Personal information
- Full name: Nathaniel Patrick Crosby
- Born: October 29, 1961 (age 64) Hillsborough, California, U.S.
- Height: 6 ft 2 in (1.88 m)
- Sporting nationality: United States
- Residence: North Palm Beach, Florida, U.S.
- Spouse: Sheila
- Children: 6

Career
- College: University of Miami
- Turned professional: 1984 Regained amateur status in 1994
- Former tour: European Tour

Best results in major championships
- Masters Tournament: CUT: 1982, 1983, 1984
- PGA Championship: DNP
- U.S. Open: 59th: 1982
- The Open Championship: CUT: 1982, 1983

= Nathaniel Crosby =

American amateur golfer (born 1961)

Nathaniel Patrick Crosby (born October 29, 1961) is an American golfer. He won the 1981 U.S. Amateur and played on the winning 1982 Eisenhower Trophy and 1983 Walker Cup teams. He turned professional but had little success and was later reinstated as an amateur. He is the seventh child and sixth son of Bing Crosby.

==Early life==
Crosby was born and raised in Hillsborough, California. He was the third and youngest child of Bing Crosby and actress Kathryn Grant. Bing Crosby also had four children from his first marriage.

Although his father was a showbiz celebrity, he was, in Nathaniel's words, "determined that we didn't grow up to be Hollywood brats." The family lived hundreds of miles from Los Angeles, in northern California, and Bing instilled a strong work ethic in his children.

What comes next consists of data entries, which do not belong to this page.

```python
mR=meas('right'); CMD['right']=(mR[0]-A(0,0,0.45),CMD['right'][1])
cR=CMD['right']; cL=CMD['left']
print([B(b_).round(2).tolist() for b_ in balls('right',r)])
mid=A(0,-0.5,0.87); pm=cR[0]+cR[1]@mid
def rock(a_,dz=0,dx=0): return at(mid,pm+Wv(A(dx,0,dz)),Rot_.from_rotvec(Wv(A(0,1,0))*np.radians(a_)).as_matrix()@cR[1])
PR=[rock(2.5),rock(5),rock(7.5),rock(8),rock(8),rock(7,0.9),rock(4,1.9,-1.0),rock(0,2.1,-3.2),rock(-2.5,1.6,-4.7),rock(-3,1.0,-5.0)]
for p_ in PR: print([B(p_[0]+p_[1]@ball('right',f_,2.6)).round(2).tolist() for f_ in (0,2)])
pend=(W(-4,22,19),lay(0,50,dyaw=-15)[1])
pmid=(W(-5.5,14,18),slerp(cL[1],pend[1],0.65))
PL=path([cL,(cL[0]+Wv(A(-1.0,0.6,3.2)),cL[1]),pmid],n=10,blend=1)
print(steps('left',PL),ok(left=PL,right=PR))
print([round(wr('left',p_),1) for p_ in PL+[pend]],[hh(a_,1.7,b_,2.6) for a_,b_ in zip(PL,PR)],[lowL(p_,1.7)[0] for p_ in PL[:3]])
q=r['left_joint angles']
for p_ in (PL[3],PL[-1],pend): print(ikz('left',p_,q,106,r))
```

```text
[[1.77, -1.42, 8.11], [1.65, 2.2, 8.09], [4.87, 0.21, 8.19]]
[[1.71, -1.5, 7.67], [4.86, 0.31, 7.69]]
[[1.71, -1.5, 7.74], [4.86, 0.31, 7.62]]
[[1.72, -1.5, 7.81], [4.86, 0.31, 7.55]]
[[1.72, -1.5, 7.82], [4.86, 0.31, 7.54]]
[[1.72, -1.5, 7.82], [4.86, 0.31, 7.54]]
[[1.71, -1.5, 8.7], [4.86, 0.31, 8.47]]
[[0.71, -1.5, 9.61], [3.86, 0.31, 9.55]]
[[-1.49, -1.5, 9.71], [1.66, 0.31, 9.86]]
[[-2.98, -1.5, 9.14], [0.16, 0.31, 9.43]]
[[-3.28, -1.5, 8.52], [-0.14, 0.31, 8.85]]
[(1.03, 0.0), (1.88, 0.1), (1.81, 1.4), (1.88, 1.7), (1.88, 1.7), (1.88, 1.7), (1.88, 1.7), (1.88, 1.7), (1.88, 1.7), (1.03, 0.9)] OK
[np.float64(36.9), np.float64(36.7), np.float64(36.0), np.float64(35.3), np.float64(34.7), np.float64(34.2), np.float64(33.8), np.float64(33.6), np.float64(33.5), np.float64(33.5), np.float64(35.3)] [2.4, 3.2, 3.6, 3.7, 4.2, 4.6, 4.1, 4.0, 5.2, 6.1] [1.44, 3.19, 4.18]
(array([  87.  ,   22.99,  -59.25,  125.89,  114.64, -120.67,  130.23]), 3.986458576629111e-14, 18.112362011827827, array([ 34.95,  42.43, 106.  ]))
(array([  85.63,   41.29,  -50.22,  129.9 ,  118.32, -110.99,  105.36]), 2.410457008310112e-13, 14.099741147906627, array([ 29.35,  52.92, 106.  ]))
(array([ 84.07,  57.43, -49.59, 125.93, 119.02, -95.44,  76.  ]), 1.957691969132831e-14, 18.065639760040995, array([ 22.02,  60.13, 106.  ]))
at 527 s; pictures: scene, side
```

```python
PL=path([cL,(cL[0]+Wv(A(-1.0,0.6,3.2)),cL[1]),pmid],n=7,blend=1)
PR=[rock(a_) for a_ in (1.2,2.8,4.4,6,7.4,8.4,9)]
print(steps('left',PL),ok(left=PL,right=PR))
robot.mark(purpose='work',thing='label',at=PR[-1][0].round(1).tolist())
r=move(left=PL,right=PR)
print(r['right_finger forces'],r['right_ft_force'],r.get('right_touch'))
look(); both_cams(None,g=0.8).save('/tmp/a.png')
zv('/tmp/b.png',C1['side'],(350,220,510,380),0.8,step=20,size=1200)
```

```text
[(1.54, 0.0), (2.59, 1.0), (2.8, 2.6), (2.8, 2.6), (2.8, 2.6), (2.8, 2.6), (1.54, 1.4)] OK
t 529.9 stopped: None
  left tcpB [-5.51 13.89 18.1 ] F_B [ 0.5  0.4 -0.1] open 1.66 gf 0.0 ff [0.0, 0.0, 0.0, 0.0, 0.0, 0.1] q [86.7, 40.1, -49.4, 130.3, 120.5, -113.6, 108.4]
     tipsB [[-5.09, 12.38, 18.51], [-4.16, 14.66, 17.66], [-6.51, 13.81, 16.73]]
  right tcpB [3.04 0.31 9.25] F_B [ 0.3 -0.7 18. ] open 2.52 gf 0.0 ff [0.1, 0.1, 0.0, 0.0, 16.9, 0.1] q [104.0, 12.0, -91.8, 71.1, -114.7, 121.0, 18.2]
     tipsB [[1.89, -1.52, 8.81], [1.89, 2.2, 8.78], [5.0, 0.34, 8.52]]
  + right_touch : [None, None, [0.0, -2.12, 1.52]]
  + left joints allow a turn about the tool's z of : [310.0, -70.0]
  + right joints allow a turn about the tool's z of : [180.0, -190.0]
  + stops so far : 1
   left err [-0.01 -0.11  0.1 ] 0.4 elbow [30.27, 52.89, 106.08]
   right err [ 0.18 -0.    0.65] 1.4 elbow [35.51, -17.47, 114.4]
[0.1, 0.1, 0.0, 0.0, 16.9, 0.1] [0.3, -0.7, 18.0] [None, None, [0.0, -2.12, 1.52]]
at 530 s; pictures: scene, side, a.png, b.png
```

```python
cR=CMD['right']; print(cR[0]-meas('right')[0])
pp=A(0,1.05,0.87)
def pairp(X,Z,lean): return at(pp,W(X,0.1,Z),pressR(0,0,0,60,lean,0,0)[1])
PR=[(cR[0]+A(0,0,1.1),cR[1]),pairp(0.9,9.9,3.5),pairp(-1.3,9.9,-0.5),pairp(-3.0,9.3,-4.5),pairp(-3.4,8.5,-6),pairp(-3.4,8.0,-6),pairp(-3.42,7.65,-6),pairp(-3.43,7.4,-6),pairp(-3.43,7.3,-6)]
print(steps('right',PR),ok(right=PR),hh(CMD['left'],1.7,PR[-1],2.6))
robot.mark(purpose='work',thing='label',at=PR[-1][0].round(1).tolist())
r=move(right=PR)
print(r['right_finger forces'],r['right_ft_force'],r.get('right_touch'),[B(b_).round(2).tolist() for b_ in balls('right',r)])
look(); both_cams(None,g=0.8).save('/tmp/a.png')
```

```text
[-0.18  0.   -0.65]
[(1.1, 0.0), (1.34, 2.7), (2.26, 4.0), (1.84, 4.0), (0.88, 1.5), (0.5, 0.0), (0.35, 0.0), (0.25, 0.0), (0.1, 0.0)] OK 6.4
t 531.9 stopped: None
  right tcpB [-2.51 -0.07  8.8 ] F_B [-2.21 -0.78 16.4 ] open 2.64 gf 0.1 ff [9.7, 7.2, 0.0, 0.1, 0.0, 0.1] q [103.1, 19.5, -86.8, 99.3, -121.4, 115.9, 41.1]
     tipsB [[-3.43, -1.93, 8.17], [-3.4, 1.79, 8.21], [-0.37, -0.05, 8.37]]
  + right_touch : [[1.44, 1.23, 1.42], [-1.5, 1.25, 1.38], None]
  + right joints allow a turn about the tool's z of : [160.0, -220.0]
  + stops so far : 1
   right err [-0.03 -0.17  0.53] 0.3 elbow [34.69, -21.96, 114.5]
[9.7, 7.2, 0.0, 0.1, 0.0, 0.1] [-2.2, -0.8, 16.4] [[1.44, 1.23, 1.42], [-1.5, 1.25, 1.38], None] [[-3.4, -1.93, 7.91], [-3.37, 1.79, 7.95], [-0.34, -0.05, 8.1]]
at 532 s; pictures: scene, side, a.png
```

In the summer Nathaniel and his siblings worked from sunup to sundown baling alfalfa and vaccinating cattle on the family ranch. Crosby stated later in life in his memoir 18 Holes with Bing, "I always longed for summer to end so I could go back to school." He had a cool relationship with his father, who was a golf fanatic, and got into golf as a way to connect with him. Crosby stated, “I learned golf so that I could spend more time with him." Crosby largely learned golf from the family's Irish nanny, Bridget, who was also a pro golfer. Crosby won the club championship at the family's country club, Burlingame Country Club, at the age of 15. His father stated after the victory, "Today is the happiest day of my life." Crosby attended Burlingame High School and was on the golf team.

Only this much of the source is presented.